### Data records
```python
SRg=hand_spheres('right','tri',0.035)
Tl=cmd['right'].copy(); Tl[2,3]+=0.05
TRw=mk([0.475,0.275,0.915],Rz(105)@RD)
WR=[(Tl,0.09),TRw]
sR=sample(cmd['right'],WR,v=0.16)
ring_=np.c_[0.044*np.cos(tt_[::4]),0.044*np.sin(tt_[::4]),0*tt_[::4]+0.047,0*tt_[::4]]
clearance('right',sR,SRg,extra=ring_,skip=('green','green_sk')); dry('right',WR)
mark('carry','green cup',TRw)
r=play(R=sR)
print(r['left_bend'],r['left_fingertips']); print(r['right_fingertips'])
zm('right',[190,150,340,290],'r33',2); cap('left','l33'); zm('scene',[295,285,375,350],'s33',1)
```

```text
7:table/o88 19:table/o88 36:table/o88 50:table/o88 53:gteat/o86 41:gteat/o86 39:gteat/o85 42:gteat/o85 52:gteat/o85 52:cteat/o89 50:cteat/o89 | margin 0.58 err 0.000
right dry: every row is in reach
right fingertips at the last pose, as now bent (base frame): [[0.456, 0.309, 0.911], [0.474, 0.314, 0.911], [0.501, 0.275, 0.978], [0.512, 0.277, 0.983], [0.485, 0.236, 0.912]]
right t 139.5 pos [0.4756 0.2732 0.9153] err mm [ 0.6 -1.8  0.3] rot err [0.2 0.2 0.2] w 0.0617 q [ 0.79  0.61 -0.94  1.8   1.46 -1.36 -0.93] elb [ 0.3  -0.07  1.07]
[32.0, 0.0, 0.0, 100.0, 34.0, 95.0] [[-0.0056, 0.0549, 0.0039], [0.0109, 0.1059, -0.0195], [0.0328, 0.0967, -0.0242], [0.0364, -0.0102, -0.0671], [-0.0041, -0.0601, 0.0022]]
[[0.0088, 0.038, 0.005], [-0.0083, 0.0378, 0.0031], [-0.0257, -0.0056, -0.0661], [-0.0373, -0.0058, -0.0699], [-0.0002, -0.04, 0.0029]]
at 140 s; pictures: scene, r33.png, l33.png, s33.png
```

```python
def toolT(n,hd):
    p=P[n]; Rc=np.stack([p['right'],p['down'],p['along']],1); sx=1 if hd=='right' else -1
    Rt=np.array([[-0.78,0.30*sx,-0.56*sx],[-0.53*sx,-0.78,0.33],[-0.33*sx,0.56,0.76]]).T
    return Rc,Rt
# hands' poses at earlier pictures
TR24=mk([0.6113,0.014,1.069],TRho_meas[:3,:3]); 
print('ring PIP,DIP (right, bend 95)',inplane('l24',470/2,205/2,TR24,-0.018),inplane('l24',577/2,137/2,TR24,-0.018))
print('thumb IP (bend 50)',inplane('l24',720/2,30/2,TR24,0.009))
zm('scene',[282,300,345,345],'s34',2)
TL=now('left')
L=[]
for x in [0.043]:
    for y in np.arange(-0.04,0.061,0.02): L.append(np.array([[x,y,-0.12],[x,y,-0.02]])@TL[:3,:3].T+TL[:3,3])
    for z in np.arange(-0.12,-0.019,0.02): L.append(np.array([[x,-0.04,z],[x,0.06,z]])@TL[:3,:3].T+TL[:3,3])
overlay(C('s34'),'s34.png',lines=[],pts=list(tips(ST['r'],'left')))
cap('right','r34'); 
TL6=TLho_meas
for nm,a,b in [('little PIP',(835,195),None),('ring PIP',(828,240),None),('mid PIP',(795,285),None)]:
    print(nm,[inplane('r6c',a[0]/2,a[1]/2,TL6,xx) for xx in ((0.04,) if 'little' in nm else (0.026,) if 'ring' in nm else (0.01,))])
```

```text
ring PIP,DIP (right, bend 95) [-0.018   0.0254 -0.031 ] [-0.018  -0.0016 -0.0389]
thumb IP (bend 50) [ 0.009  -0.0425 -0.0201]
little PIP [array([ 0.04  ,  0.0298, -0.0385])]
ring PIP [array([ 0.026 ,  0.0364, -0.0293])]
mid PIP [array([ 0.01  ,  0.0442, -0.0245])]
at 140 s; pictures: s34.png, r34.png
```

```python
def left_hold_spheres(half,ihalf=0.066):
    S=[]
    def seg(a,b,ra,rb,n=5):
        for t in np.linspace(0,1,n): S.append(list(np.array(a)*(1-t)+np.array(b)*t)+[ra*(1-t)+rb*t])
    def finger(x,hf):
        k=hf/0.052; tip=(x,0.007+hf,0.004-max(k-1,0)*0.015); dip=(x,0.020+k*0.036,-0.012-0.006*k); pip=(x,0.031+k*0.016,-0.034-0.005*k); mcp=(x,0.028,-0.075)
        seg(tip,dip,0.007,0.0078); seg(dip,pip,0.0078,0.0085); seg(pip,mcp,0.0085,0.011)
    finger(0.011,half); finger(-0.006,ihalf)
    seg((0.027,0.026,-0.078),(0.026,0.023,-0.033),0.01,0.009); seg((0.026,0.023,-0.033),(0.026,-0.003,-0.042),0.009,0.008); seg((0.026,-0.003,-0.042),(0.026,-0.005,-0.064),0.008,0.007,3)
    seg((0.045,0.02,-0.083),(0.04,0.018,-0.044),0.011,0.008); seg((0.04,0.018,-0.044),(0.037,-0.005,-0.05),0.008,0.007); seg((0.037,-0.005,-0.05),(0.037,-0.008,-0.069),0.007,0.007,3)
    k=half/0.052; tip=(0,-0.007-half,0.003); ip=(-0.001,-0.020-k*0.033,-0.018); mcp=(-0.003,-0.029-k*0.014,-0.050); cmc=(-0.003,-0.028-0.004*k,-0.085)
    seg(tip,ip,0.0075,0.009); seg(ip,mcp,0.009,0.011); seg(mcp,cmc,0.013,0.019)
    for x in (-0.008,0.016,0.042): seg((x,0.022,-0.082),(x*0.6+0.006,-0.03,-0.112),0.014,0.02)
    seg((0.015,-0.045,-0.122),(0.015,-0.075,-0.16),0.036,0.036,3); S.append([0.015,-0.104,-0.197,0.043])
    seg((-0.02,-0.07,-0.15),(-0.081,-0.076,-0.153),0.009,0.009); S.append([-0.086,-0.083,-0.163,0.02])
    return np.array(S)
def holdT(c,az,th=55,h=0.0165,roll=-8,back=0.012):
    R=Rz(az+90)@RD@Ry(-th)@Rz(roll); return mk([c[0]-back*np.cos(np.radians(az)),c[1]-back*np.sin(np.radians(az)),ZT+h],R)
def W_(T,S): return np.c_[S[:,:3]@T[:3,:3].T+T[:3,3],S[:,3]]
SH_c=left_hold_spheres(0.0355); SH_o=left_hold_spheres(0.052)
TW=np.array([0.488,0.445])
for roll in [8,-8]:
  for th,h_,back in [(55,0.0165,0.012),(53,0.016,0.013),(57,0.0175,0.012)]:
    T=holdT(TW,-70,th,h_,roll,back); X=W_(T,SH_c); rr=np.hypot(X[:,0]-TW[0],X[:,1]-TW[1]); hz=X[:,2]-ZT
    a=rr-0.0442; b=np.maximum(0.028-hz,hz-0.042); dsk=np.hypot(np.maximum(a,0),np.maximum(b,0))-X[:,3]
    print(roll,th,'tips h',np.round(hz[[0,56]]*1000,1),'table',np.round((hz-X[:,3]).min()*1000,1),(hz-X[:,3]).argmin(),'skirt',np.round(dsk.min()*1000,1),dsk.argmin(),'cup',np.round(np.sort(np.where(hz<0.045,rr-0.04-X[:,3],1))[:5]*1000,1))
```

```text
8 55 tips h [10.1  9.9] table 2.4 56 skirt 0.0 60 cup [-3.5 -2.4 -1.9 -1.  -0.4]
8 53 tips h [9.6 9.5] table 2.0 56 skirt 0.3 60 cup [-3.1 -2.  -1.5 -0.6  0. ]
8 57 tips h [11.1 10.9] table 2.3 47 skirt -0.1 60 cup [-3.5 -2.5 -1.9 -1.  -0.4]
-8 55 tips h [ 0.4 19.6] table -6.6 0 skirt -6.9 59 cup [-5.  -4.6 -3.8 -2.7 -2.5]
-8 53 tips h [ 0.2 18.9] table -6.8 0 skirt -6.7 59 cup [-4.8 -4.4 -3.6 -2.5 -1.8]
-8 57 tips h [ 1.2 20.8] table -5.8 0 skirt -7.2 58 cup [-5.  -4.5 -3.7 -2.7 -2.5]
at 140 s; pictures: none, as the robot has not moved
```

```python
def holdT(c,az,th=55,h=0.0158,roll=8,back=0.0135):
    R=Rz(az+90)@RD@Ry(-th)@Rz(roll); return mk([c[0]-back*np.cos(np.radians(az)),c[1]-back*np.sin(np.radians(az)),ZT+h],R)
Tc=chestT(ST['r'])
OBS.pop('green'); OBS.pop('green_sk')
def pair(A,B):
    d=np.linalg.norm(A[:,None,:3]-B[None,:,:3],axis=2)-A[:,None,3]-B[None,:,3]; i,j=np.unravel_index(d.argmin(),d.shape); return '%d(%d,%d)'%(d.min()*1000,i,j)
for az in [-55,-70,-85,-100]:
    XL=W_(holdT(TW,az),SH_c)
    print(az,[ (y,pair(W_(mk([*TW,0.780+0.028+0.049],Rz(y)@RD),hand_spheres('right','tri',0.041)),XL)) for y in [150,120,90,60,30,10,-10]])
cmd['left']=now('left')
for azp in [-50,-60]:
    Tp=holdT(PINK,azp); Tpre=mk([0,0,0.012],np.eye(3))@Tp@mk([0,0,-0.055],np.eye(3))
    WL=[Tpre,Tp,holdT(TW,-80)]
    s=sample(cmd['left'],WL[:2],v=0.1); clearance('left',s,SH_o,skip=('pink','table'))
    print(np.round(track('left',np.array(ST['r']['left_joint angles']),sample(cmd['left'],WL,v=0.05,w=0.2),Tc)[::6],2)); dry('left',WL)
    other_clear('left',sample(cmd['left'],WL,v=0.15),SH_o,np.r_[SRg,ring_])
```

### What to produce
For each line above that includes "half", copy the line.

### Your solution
def left_hold_spheres(half,ihalf=0.066):
    finger(0.011,half); finger(-0.006,ihalf)
    k=half/0.052; tip=(0,-0.007-half,0.003); ip=(-0.001,-0.020-k*0.033,-0.018); mcp=(-0.003,-0.029-k*0.014,-0.050); cmc=(-0.003,-0.028-0.004*k,-0.085)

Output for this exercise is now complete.